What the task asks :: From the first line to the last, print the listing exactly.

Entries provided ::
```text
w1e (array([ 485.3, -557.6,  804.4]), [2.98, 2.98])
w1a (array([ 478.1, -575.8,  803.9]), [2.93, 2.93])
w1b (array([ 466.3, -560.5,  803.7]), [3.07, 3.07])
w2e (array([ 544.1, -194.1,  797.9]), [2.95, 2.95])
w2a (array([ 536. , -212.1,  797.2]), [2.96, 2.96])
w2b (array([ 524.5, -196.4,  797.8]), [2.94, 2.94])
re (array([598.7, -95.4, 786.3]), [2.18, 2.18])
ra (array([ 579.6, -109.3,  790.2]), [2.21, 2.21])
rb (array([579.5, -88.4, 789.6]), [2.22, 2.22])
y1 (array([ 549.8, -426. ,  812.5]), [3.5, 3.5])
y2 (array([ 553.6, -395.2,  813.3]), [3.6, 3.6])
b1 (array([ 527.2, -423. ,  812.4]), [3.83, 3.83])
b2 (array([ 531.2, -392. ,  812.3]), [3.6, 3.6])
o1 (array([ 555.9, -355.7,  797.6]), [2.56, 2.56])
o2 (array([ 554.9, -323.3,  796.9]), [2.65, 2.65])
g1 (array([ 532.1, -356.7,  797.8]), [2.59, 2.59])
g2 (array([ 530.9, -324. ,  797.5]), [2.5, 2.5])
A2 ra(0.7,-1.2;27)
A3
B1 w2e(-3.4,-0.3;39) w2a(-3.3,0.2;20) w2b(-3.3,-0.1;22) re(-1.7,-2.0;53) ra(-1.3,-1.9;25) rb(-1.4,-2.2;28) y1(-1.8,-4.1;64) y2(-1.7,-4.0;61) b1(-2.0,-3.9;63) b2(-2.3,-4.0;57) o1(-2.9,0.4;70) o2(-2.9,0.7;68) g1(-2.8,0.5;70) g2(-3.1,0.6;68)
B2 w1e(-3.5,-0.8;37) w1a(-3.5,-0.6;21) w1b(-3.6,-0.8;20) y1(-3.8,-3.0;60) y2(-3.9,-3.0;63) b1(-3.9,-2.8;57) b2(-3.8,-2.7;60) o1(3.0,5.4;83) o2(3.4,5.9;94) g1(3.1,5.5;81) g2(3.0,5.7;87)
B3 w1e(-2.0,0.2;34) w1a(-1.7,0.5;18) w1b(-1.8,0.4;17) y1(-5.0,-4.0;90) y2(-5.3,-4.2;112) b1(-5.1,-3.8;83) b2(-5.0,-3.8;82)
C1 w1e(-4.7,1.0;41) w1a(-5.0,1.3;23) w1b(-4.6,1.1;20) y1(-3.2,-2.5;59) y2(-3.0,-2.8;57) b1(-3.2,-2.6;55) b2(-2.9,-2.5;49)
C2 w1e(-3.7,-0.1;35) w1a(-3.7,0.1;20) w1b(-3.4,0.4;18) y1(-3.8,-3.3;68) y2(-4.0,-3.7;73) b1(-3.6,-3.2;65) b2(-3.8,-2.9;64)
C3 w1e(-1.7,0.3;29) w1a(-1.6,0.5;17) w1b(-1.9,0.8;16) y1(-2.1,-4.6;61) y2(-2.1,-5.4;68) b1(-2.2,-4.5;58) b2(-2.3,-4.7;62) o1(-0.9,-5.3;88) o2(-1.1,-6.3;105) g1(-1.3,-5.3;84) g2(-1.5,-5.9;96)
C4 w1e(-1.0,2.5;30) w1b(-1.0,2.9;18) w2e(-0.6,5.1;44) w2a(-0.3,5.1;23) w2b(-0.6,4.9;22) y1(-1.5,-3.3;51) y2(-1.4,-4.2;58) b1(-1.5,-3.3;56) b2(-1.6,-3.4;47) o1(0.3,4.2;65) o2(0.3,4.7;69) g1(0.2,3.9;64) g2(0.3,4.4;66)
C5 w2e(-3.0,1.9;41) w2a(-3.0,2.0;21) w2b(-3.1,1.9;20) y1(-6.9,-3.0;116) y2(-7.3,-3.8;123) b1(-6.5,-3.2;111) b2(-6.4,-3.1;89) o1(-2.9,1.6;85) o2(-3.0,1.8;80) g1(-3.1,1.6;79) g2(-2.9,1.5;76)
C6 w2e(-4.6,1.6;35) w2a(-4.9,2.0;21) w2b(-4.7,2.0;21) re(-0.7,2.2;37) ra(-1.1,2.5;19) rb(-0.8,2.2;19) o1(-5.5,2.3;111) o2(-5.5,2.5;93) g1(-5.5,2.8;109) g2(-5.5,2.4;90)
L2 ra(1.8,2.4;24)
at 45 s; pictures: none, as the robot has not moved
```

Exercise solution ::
```text
w1e (array([ 485.3, -557.6,  804.4]), [2.98, 2.98])
w1a (array([ 478.1, -575.8,  803.9]), [2.93, 2.93])
w1b (array([ 466.3, -560.5,  803.7]), [3.07, 3.07])
w2e (array([ 544.1, -194.1,  797.9]), [2.95, 2.95])
w2a (array([ 536. , -212.1,  797.2]), [2.96, 2.96])
w2b (array([ 524.5, -196.4,  797.8]), [2.94, 2.94])
re (array([598.7, -95.4, 786.3]), [2.18, 2.18])
ra (array([ 579.6, -109.3,  790.2]), [2.21, 2.21])
rb (array([579.5, -88.4, 789.6]), [2.22, 2.22])
y1 (array([ 549.8, -426. ,  812.5]), [3.5, 3.5])
y2 (array([ 553.6, -395.2,  813.3]), [3.6, 3.6])
b1 (array([ 527.2, -423. ,  812.4]), [3.83, 3.83])
b2 (array([ 531.2, -392. ,  812.3]), [3.6, 3.6])
o1 (array([ 555.9, -355.7,  797.6]), [2.56, 2.56])
o2 (array([ 554.9, -323.3,  796.9]), [2.65, 2.65])
g1 (array([ 532.1, -356.7,  797.8]), [2.59, 2.59])
g2 (array([ 530.9, -324. ,  797.5]), [2.5, 2.5])
A2 ra(0.7,-1.2;27)
A3
B1 w2e(-3.4,-0.3;39) w2a(-3.3,0.2;20) w2b(-3.3,-0.1;22) re(-1.7,-2.0;53) ra(-1.3,-1.9;25) rb(-1.4,-2.2;28) y1(-1.8,-4.1;64) y2(-1.7,-4.0;61) b1(-2.0,-3.9;63) b2(-2.3,-4.0;57) o1(-2.9,0.4;70) o2(-2.9,0.7;68) g1(-2.8,0.5;70) g2(-3.1,0.6;68)
B2 w1e(-3.5,-0.8;37) w1a(-3.5,-0.6;21) w1b(-3.6,-0.8;20) y1(-3.8,-3.0;60) y2(-3.9,-3.0;63) b1(-3.9,-2.8;57) b2(-3.8,-2.7;60) o1(3.0,5.4;83) o2(3.4,5.9;94) g1(3.1,5.5;81) g2(3.0,5.7;87)
B3 w1e(-2.0,0.2;34) w1a(-1.7,0.5;18) w1b(-1.8,0.4;17) y1(-5.0,-4.0;90) y2(-5.3,-4.2;112) b1(-5.1,-3.8;83) b2(-5.0,-3.8;82)
C1 w1e(-4.7,1.0;41) w1a(-5.0,1.3;23) w1b(-4.6,1.1;20) y1(-3.2,-2.5;59) y2(-3.0,-2.8;57) b1(-3.2,-2.6;55) b2(-2.9,-2.5;49)
C2 w1e(-3.7,-0.1;35) w1a(-3.7,0.1;20) w1b(-3.4,0.4;18) y1(-3.8,-3.3;68) y2(-4.0,-3.7;73) b1(-3.6,-3.2;65) b2(-3.8,-2.9;64)
C3 w1e(-1.7,0.3;29) w1a(-1.6,0.5;17) w1b(-1.9,0.8;16) y1(-2.1,-4.6;61) y2(-2.1,-5.4;68) b1(-2.2,-4.5;58) b2(-2.3,-4.7;62) o1(-0.9,-5.3;88) o2(-1.1,-6.3;105) g1(-1.3,-5.3;84) g2(-1.5,-5.9;96)
C4 w1e(-1.0,2.5;30) w1b(-1.0,2.9;18) w2e(-0.6,5.1;44) w2a(-0.3,5.1;23) w2b(-0.6,4.9;22) y1(-1.5,-3.3;51) y2(-1.4,-4.2;58) b1(-1.5,-3.3;56) b2(-1.6,-3.4;47) o1(0.3,4.2;65) o2(0.3,4.7;69) g1(0.2,3.9;64) g2(0.3,4.4;66)
C5 w2e(-3.0,1.9;41) w2a(-3.0,2.0;21) w2b(-3.1,1.9;20) y1(-6.9,-3.0;116) y2(-7.3,-3.8;123) b1(-6.5,-3.2;111) b2(-6.4,-3.1;89) o1(-2.9,1.6;85) o2(-3.0,1.8;80) g1(-3.1,1.6;79) g2(-2.9,1.5;76)
C6 w2e(-4.6,1.6;35) w2a(-4.9,2.0;21) w2b(-4.7,2.0;21) re(-0.7,2.2;37) ra(-1.1,2.5;19) rb(-0.8,2.2;19) o1(-5.5,2.3;111) o2(-5.5,2.5;93) g1(-5.5,2.8;109) g2(-5.5,2.4;90)
L2 ra(1.8,2.4;24)
at 45 s; pictures: none, as the robot has not moved
```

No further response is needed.